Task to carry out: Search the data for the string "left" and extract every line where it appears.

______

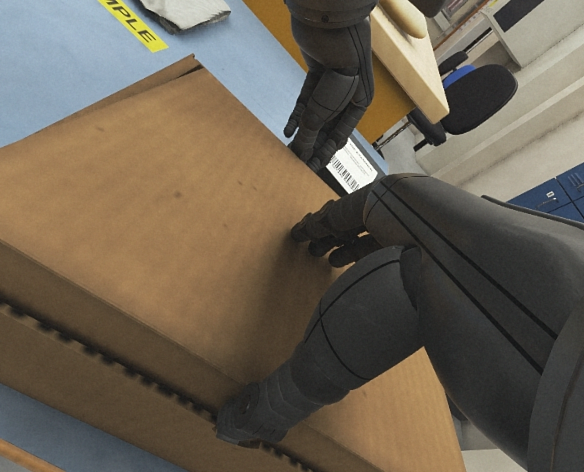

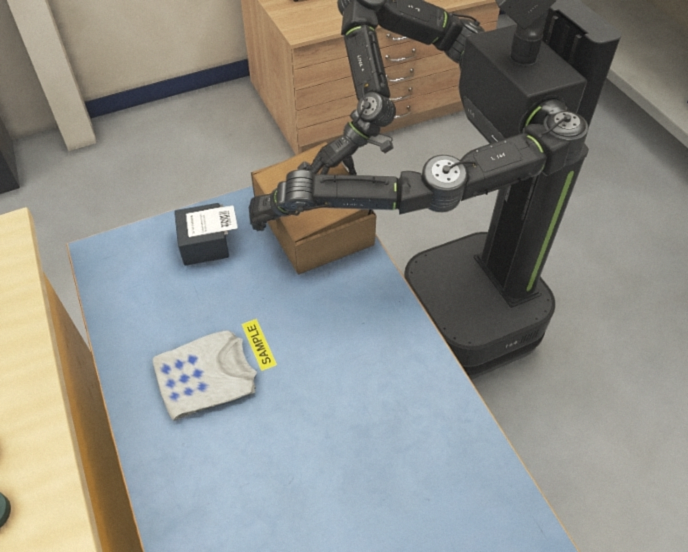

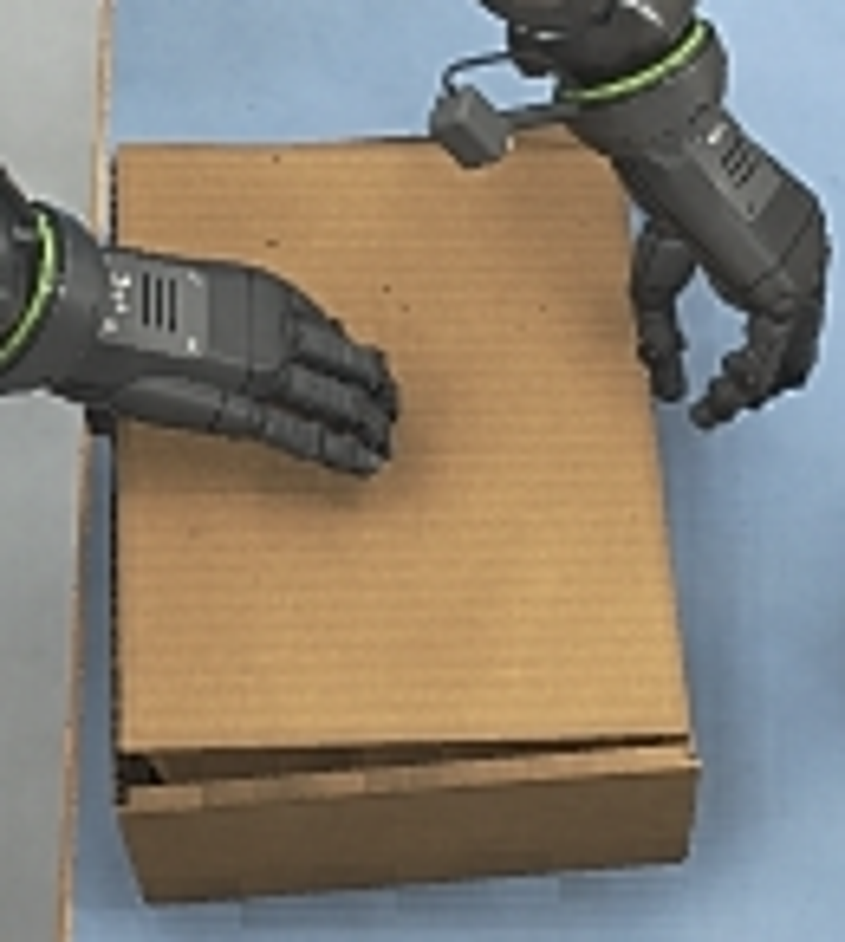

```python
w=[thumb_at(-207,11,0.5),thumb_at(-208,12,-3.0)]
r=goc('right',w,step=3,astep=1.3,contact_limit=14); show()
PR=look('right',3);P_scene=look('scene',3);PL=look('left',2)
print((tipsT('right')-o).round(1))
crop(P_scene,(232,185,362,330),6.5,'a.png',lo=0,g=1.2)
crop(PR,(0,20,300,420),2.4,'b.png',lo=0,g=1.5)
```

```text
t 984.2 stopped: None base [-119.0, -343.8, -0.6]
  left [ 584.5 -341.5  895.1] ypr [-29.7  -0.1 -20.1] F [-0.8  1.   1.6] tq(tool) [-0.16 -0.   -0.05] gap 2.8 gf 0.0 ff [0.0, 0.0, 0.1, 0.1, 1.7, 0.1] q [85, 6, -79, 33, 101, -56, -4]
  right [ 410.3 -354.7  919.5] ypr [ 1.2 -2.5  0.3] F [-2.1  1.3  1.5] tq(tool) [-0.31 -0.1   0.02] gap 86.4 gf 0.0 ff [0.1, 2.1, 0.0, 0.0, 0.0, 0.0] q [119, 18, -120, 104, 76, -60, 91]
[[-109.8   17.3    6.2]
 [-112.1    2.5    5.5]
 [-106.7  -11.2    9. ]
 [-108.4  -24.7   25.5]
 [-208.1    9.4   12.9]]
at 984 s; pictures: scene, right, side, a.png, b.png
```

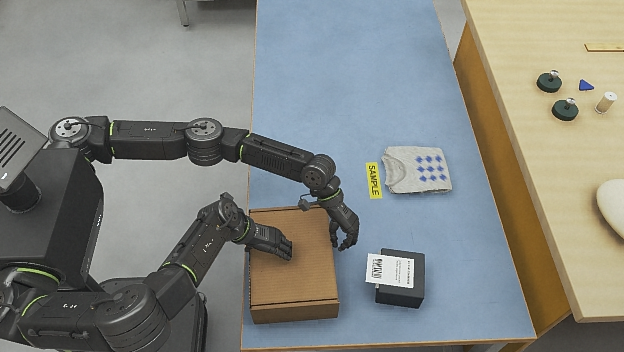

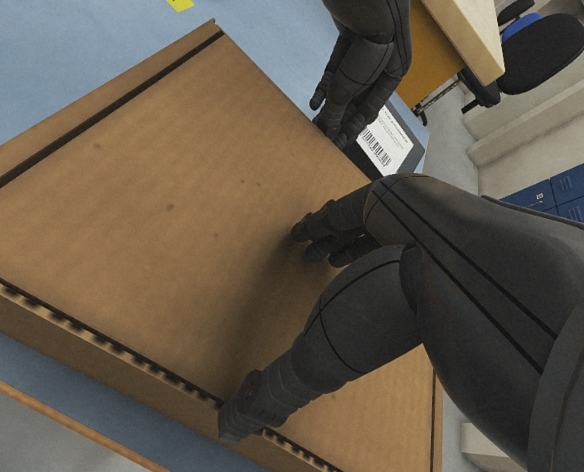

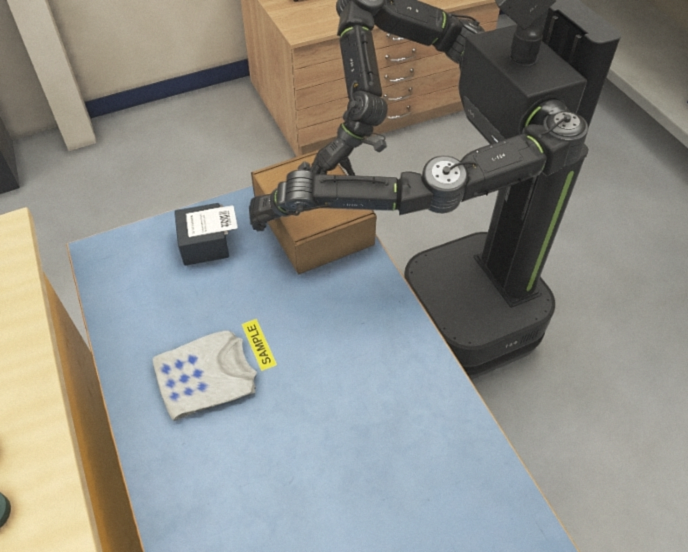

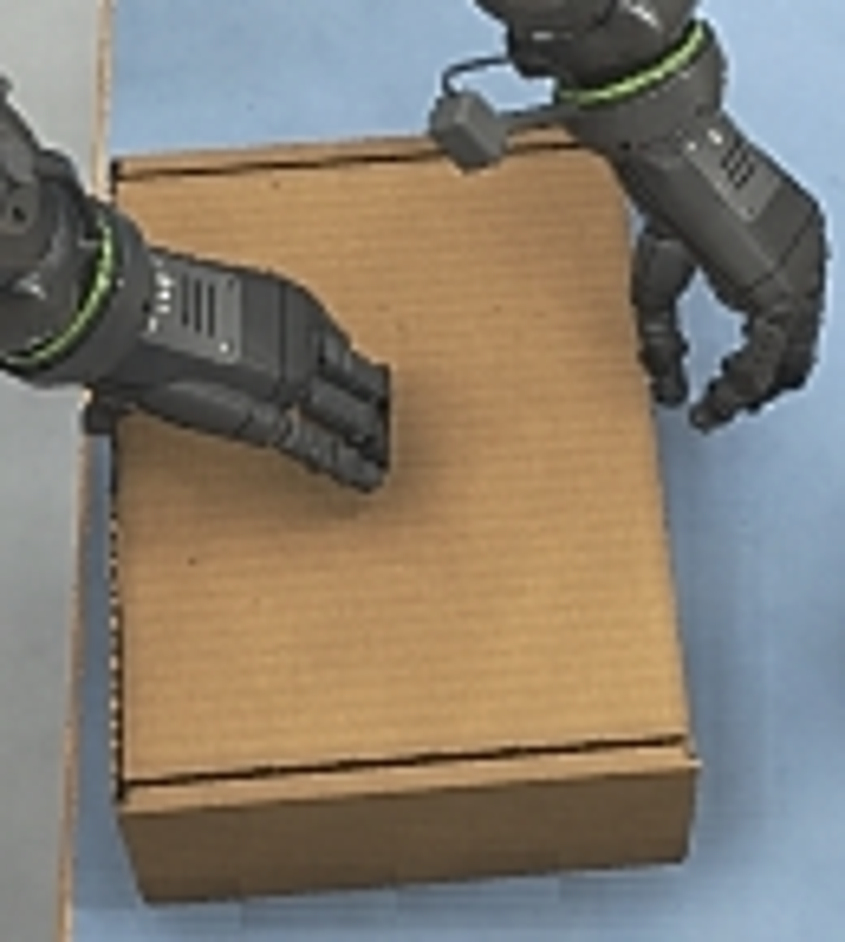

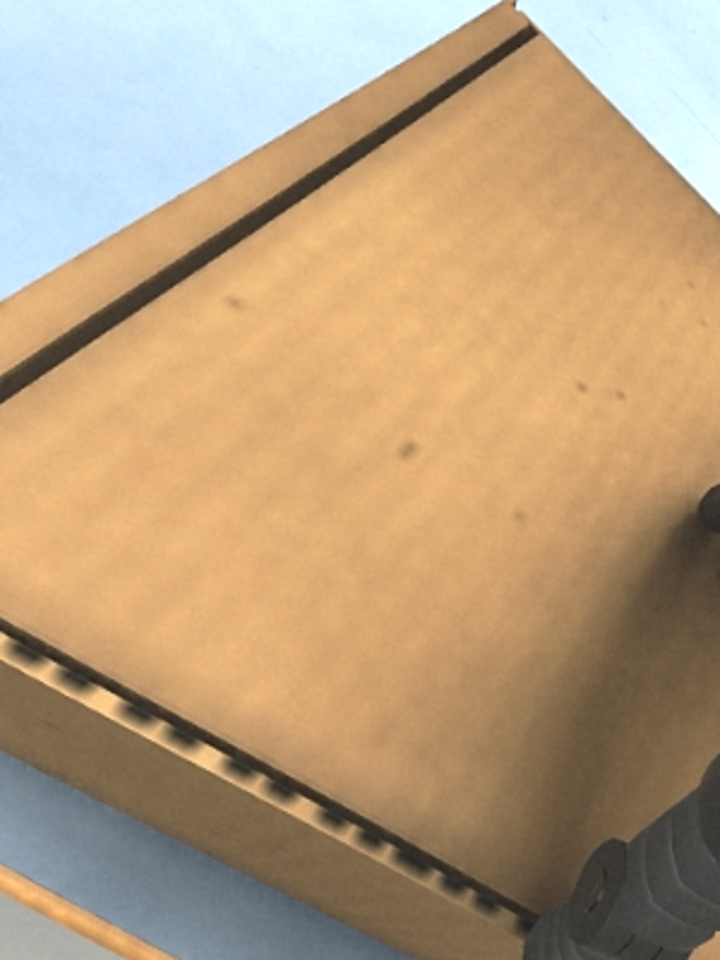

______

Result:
PR=look('right',3);P_scene=look('scene',3);PL=look('left',2)
  left [ 584.5 -341.5  895.1] ypr [-29.7  -0.1 -20.1] F [-0.8  1.   1.6] tq(tool) [-0.16 -0.   -0.05] gap 2.8 gf 0.0 ff [0.0, 0.0, 0.1, 0.1, 1.7, 0.1] q [85, 6, -79, 33, 101, -56, -4]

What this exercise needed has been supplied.